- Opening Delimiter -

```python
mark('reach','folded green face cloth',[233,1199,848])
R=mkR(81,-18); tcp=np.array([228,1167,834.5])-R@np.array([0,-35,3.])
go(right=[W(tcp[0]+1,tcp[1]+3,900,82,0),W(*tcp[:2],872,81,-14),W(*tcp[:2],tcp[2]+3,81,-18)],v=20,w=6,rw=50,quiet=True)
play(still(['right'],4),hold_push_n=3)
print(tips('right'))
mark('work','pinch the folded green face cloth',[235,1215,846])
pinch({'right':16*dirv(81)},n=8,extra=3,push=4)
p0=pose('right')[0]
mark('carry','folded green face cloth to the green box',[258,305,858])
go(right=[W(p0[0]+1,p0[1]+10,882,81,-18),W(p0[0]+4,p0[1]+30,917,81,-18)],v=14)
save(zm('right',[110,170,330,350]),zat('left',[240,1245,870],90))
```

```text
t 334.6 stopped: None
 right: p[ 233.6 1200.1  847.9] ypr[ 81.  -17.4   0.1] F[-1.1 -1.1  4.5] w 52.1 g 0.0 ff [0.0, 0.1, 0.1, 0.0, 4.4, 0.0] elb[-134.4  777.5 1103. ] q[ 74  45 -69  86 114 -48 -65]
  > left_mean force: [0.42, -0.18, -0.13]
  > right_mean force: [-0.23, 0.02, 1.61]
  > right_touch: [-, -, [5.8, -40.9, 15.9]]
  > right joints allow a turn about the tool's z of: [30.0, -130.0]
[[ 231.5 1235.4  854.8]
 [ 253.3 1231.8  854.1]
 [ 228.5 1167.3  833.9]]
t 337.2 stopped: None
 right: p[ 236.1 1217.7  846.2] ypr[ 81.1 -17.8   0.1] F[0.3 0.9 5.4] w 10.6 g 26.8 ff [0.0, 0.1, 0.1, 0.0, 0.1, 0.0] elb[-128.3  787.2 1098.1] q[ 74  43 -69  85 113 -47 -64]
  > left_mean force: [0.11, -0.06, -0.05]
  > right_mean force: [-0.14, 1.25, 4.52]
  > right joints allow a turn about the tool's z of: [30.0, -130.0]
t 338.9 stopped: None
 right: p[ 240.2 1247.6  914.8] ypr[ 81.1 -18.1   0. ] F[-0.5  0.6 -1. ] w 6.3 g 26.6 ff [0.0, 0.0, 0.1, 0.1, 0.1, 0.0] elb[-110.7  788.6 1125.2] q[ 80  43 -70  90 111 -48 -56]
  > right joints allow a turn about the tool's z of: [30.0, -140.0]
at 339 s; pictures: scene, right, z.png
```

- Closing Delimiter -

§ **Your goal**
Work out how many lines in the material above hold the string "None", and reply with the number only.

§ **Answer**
3